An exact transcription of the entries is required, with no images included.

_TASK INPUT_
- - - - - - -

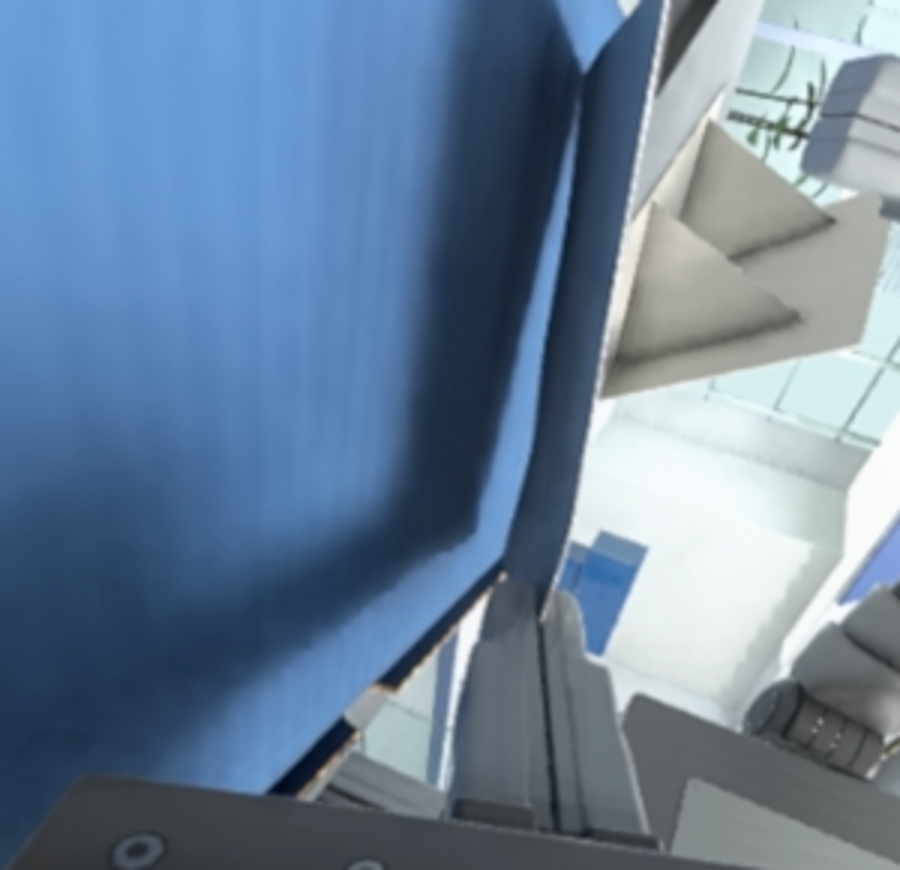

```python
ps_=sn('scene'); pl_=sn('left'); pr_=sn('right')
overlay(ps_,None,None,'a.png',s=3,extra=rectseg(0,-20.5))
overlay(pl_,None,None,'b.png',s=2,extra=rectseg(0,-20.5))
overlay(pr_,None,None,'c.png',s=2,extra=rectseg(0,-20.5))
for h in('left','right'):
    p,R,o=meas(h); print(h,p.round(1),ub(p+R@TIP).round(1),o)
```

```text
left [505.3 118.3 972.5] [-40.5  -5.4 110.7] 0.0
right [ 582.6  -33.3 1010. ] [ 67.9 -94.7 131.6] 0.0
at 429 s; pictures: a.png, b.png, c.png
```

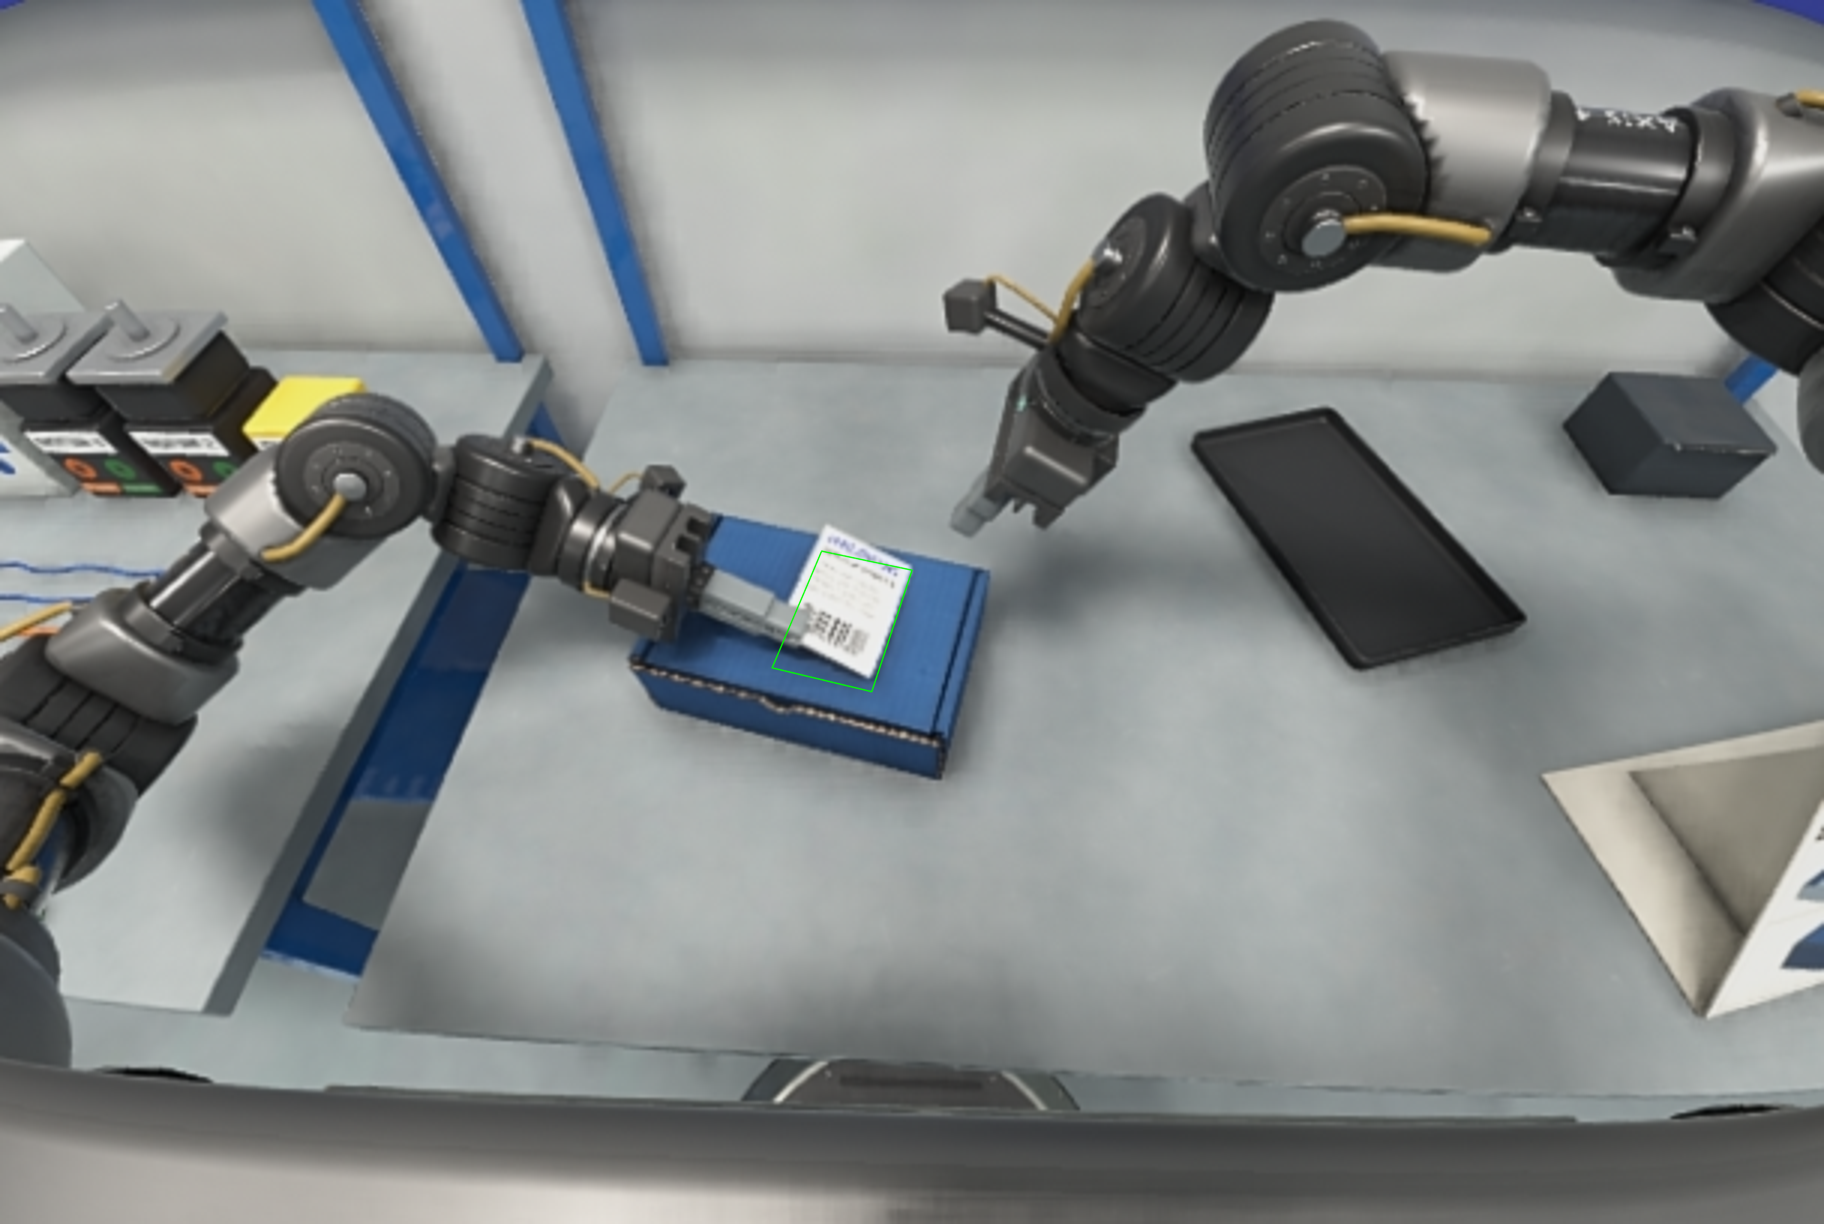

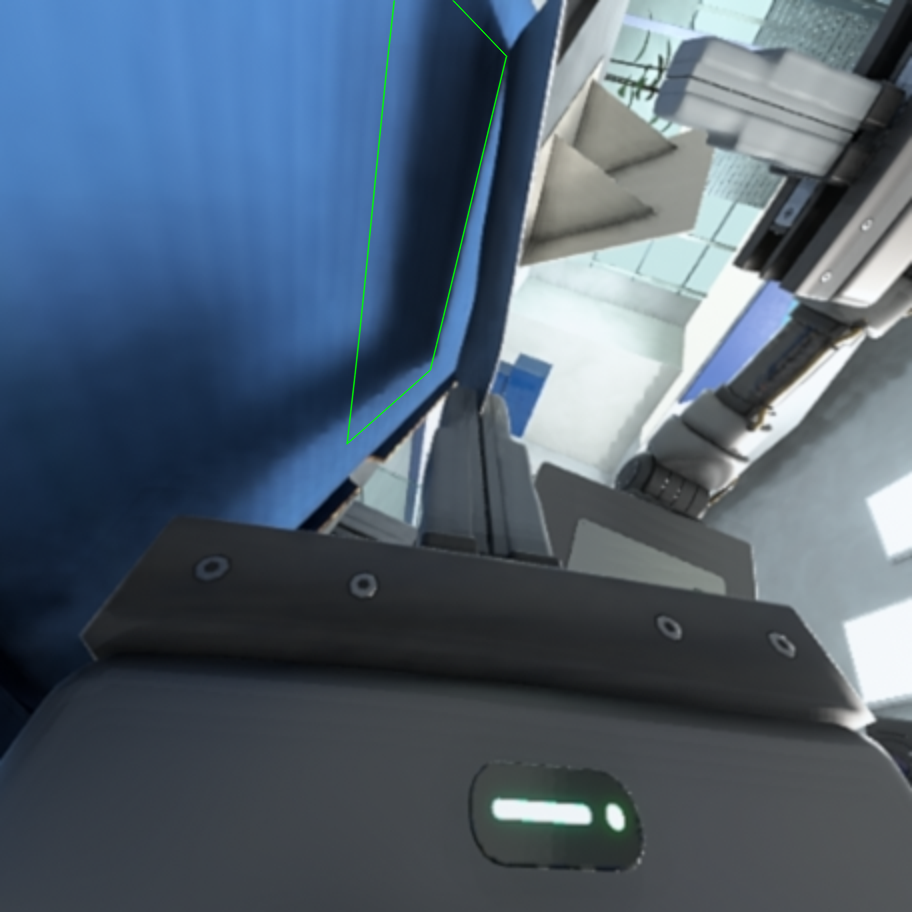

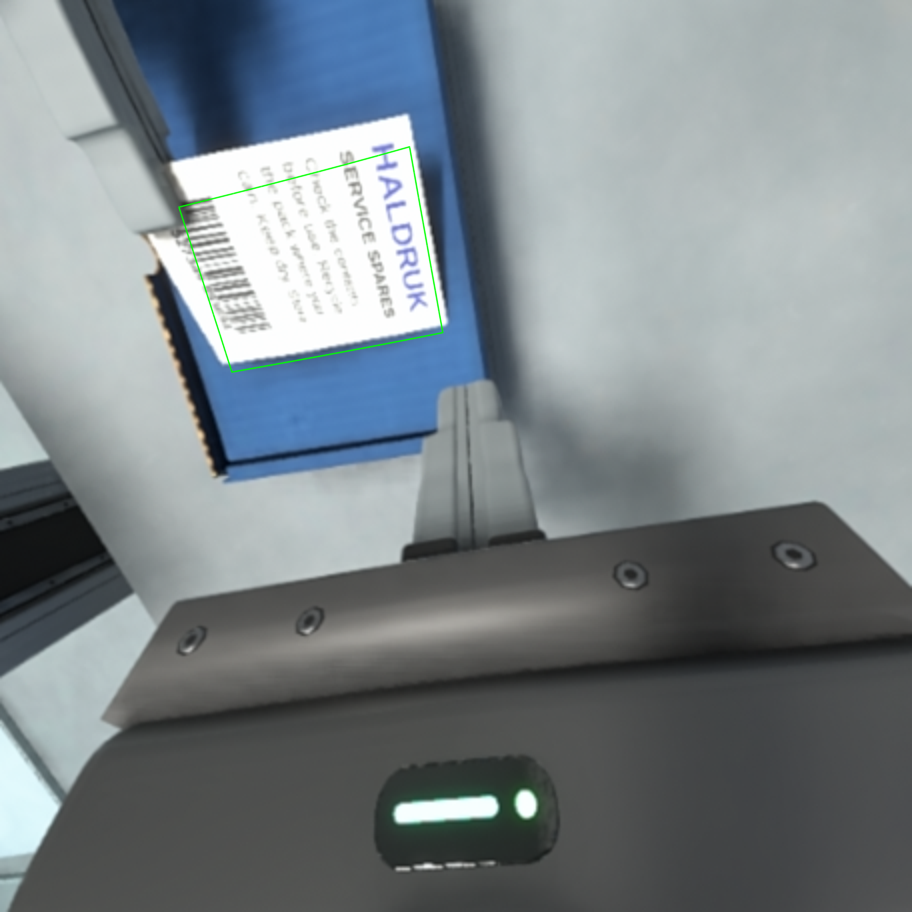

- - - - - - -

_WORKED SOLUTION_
```python
ps_=sn('scene'); pl_=sn('left'); pr_=sn('right')
overlay(ps_,None,None,'a.png',s=3,extra=rectseg(0,-20.5))
overlay(pl_,None,None,'b.png',s=2,extra=rectseg(0,-20.5))
overlay(pr_,None,None,'c.png',s=2,extra=rectseg(0,-20.5))
for h in('left','right'):
    p,R,o=meas(h); print(h,p.round(1),ub(p+R@TIP).round(1),o)
```

```text
left [505.3 118.3 972.5] [-40.5  -5.4 110.7] 0.0
right [ 582.6  -33.3 1010. ] [ 67.9 -94.7 131.6] 0.0
at 429 s; pictures: a.png, b.png, c.png
```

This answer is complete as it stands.